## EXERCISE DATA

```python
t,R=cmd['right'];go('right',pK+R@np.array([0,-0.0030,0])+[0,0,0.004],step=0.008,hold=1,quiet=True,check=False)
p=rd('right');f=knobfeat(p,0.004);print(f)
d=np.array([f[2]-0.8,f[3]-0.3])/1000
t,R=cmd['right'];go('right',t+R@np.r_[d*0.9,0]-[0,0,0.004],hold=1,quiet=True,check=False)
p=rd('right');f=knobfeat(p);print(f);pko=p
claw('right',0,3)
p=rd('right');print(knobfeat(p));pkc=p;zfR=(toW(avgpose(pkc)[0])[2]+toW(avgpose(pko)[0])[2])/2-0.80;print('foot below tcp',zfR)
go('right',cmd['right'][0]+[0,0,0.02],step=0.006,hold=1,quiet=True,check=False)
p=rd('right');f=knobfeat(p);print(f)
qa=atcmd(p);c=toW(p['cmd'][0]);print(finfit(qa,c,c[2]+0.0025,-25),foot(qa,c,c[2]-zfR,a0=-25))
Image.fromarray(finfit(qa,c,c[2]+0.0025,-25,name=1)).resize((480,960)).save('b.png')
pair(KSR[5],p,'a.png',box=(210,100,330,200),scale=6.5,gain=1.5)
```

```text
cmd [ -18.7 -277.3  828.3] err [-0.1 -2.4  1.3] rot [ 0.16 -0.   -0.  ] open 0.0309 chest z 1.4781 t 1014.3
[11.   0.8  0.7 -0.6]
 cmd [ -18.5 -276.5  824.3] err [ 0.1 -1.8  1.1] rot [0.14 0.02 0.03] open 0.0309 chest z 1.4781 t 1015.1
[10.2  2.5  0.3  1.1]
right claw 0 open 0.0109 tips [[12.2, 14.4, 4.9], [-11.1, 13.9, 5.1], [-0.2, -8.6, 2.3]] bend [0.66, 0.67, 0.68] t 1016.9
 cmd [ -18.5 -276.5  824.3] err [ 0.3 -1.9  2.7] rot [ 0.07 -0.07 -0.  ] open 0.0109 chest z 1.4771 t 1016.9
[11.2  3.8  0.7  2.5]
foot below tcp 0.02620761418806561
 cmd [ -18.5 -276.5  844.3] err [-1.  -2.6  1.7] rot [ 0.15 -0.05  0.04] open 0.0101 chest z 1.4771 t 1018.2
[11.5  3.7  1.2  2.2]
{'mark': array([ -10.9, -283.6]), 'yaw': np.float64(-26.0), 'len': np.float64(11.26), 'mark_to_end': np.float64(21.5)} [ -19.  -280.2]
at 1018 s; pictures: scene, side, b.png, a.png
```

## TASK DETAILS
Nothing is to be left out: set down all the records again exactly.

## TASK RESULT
```python
t,R=cmd['right'];go('right',pK+R@np.array([0,-0.0030,0])+[0,0,0.004],step=0.008,hold=1,quiet=True,check=False)
p=rd('right');f=knobfeat(p,0.004);print(f)
d=np.array([f[2]-0.8,f[3]-0.3])/1000
t,R=cmd['right'];go('right',t+R@np.r_[d*0.9,0]-[0,0,0.004],hold=1,quiet=True,check=False)
p=rd('right');f=knobfeat(p);print(f);pko=p
claw('right',0,3)
p=rd('right');print(knobfeat(p));pkc=p;zfR=(toW(avgpose(pkc)[0])[2]+toW(avgpose(pko)[0])[2])/2-0.80;print('foot below tcp',zfR)
go('right',cmd['right'][0]+[0,0,0.02],step=0.006,hold=1,quiet=True,check=False)
p=rd('right');f=knobfeat(p);print(f)
qa=atcmd(p);c=toW(p['cmd'][0]);print(finfit(qa,c,c[2]+0.0025,-25),foot(qa,c,c[2]-zfR,a0=-25))
Image.fromarray(finfit(qa,c,c[2]+0.0025,-25,name=1)).resize((480,960)).save('b.png')
pair(KSR[5],p,'a.png',box=(210,100,330,200),scale=6.5,gain=1.5)
```

```text
cmd [ -18.7 -277.3  828.3] err [-0.1 -2.4  1.3] rot [ 0.16 -0.   -0.  ] open 0.0309 chest z 1.4781 t 1014.3
[11.   0.8  0.7 -0.6]
 cmd [ -18.5 -276.5  824.3] err [ 0.1 -1.8  1.1] rot [0.14 0.02 0.03] open 0.0309 chest z 1.4781 t 1015.1
[10.2  2.5  0.3  1.1]
right claw 0 open 0.0109 tips [[12.2, 14.4, 4.9], [-11.1, 13.9, 5.1], [-0.2, -8.6, 2.3]] bend [0.66, 0.67, 0.68] t 1016.9
 cmd [ -18.5 -276.5  824.3] err [ 0.3 -1.9  2.7] rot [ 0.07 -0.07 -0.  ] open 0.0109 chest z 1.4771 t 1016.9
[11.2  3.8  0.7  2.5]
foot below tcp 0.02620761418806561
 cmd [ -18.5 -276.5  844.3] err [-1.  -2.6  1.7] rot [ 0.15 -0.05  0.04] open 0.0101 chest z 1.4771 t 1018.2
[11.5  3.7  1.2  2.2]
{'mark': array([ -10.9, -283.6]), 'yaw': np.float64(-26.0), 'len': np.float64(11.26), 'mark_to_end': np.float64(21.5)} [ -19.  -280.2]
at 1018 s; pictures: scene, side, b.png, a.png
```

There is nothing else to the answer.